Aliasing in near-field array ambiguity functions: a spatial frequency-domain framework

Next-generation communication and localization systems increasingly rely on extremely large-scale arrays (XL-arrays), which promise unprecedented spatial resolution and new functionalities. These gains arise from their inherent operation in the near-field (NF) regime, where the spherical nature of the wavefront can no longer be ignored. Consequently, characterizing the ambiguity function–which amounts to the matched beampattern– is considerably more challenging. Implementing extremely large-scale arrays with half-wavelength element spacing is costly and complex, and removing antennas introduces intricate aliasing structures, i.e., grating lobes. Whereas prior work has addressed the challenging modeling of grating lobes using approximations tailored to specific array geometries, this paper develops a general framework that reveals their fundamental origins and geometric behavior in NF ambiguity functions.

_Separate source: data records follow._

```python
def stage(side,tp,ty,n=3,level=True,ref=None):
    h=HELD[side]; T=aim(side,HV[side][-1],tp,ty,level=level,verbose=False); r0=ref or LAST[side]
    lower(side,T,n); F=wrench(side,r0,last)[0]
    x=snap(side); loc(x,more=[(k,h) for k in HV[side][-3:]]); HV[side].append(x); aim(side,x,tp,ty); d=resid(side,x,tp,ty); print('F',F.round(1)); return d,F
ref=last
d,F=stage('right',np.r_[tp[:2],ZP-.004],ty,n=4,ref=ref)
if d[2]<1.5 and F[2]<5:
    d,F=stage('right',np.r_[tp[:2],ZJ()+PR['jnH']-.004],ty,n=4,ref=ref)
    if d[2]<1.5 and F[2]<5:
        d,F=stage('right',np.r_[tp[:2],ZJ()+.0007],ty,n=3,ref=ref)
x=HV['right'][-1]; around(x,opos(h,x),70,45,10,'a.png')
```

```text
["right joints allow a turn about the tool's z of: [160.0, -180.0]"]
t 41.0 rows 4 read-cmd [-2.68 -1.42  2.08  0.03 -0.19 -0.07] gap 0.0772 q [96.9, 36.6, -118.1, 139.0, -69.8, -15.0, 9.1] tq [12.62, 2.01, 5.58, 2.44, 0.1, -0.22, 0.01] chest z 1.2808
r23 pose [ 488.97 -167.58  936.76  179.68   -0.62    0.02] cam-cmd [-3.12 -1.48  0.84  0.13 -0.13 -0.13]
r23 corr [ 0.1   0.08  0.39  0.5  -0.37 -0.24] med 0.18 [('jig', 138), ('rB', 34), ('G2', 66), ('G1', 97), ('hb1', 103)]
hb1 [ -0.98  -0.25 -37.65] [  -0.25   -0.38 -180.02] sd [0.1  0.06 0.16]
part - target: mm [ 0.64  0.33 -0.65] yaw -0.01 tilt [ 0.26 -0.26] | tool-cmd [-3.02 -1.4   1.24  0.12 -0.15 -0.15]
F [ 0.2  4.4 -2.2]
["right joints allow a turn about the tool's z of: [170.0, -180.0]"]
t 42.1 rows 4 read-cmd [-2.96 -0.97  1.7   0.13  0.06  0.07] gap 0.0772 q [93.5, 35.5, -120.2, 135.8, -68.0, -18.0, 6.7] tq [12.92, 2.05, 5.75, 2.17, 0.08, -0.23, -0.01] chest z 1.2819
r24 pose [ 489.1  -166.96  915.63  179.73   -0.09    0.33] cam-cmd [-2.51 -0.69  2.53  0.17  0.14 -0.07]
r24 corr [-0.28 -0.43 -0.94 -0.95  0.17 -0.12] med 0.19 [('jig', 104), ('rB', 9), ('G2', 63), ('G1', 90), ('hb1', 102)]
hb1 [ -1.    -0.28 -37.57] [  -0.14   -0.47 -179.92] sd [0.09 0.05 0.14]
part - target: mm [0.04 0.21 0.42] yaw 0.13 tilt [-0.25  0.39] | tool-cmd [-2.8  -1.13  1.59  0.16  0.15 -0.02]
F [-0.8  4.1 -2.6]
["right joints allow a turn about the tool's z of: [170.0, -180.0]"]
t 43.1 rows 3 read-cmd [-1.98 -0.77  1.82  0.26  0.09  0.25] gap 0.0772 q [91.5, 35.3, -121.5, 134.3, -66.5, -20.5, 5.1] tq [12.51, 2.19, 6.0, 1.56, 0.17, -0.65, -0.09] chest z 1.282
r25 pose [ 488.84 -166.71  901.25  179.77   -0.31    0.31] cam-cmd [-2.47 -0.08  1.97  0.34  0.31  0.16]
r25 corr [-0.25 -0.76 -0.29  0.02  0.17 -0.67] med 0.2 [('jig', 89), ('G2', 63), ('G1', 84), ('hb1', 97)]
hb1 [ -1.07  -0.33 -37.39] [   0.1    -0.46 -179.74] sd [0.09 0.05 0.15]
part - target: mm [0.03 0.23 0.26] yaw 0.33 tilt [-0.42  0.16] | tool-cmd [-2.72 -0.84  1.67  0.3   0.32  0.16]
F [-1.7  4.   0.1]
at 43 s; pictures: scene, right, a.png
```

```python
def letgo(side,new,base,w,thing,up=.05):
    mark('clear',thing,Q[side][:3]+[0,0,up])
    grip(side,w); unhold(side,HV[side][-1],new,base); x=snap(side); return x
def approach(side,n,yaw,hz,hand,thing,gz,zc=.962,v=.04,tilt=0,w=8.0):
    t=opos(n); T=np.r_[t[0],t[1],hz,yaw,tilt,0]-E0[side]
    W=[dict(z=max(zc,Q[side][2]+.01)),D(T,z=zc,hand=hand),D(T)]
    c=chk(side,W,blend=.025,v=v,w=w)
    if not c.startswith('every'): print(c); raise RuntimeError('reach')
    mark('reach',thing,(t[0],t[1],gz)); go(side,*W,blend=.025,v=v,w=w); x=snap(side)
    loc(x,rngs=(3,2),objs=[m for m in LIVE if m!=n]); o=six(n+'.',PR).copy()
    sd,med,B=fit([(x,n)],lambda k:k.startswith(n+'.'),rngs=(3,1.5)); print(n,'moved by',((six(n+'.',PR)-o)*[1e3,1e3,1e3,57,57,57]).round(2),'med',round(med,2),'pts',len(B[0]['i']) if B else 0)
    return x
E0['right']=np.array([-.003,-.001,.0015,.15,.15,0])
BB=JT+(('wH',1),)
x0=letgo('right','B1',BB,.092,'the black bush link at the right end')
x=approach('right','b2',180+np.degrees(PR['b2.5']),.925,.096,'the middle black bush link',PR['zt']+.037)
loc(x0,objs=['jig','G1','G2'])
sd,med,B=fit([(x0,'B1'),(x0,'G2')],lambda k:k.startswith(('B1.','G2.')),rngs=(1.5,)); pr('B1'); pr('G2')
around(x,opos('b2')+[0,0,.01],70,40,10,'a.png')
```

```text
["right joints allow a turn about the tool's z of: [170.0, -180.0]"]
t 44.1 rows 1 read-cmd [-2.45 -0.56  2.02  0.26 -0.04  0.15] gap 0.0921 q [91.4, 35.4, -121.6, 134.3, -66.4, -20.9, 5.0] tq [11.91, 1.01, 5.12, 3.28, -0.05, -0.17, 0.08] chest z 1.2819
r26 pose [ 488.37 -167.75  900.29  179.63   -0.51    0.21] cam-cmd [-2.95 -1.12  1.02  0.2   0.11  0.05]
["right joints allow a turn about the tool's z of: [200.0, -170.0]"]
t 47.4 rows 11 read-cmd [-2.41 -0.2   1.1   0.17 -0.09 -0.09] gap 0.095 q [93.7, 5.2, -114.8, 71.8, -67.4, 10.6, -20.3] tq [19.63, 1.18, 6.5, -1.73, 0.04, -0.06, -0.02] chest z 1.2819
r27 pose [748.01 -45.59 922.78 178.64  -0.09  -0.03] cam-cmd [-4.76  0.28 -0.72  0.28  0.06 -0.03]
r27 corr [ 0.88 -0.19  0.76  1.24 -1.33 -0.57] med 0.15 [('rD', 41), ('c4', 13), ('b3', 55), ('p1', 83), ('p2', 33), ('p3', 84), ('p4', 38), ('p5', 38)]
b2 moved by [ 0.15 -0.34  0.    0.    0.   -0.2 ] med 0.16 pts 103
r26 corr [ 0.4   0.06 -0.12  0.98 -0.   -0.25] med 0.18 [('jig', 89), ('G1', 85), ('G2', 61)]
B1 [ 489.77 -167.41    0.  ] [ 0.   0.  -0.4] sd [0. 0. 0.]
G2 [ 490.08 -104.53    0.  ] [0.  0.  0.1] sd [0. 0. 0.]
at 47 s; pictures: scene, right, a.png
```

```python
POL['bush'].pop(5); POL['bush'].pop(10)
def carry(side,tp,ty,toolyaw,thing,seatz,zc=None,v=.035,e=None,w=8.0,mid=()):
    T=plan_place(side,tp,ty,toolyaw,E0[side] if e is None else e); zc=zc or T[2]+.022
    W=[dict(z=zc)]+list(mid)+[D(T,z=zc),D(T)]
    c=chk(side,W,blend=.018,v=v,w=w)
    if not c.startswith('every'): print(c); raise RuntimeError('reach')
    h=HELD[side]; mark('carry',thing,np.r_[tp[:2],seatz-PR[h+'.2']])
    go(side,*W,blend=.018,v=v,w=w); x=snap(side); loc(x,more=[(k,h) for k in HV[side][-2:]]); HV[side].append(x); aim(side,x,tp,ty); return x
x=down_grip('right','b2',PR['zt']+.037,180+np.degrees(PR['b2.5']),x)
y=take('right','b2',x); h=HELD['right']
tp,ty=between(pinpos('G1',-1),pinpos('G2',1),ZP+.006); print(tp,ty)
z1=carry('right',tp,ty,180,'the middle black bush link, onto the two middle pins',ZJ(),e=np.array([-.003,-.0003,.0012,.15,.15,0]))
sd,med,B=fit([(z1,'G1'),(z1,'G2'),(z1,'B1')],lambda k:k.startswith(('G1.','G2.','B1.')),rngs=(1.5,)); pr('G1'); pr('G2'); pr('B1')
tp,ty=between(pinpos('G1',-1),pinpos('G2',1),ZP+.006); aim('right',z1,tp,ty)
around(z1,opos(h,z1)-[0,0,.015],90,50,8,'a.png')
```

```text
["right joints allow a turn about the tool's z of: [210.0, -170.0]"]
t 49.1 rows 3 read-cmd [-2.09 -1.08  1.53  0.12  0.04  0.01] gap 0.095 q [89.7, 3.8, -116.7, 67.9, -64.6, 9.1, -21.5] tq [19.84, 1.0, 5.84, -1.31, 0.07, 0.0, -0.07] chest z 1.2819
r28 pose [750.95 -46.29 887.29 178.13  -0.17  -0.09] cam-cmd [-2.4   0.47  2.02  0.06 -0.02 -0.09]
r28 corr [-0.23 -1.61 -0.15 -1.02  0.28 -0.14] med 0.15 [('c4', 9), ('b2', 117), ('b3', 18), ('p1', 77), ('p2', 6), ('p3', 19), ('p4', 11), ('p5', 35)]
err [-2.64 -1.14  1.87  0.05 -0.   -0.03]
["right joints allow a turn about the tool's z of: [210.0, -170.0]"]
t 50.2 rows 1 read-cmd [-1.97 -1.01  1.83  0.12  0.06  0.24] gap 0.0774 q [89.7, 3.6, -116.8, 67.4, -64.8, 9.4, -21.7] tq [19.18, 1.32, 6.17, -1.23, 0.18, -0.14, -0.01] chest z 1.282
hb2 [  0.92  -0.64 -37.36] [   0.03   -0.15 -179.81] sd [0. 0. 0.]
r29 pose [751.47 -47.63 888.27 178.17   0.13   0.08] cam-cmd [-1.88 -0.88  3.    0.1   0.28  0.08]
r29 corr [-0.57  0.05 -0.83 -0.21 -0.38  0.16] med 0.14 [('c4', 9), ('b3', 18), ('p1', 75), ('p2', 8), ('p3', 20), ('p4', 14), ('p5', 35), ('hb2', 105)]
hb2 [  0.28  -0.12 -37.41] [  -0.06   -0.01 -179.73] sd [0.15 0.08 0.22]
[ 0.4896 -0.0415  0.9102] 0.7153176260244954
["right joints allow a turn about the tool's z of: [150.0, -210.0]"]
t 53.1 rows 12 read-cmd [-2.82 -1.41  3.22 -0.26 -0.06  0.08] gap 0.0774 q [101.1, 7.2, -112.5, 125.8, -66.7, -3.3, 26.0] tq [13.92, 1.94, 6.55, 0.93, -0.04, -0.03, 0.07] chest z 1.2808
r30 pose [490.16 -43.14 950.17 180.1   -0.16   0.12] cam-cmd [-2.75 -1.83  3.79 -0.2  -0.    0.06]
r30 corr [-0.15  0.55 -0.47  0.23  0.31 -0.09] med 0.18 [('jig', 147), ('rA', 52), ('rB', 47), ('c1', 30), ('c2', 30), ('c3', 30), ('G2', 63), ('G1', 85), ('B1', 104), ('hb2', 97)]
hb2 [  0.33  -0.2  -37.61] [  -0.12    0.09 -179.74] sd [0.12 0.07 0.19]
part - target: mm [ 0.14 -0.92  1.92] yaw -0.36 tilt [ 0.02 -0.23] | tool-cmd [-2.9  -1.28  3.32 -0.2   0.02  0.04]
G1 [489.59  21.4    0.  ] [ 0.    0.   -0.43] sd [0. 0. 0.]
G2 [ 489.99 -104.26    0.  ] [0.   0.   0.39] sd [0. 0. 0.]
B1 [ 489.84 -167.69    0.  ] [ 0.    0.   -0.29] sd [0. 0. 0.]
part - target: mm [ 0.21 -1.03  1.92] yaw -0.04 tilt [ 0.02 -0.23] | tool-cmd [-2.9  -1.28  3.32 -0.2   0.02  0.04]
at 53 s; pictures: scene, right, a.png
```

Using a local spatial-frequency analysis of steering signals, we derive a systematic methodology to model NF grating lobes as aliasing artifacts, quantify their structure on the ambiguity function, and provide guidelines to design XL-arrays operating within aliasing-safe regions. We further connect the presented framework to established far-field principles. Finally, we demonstrate the practical value of the approach by deriving closed-form expressions for aliasing-free regions in canonical uniform linear arrays and uniform circular arrays.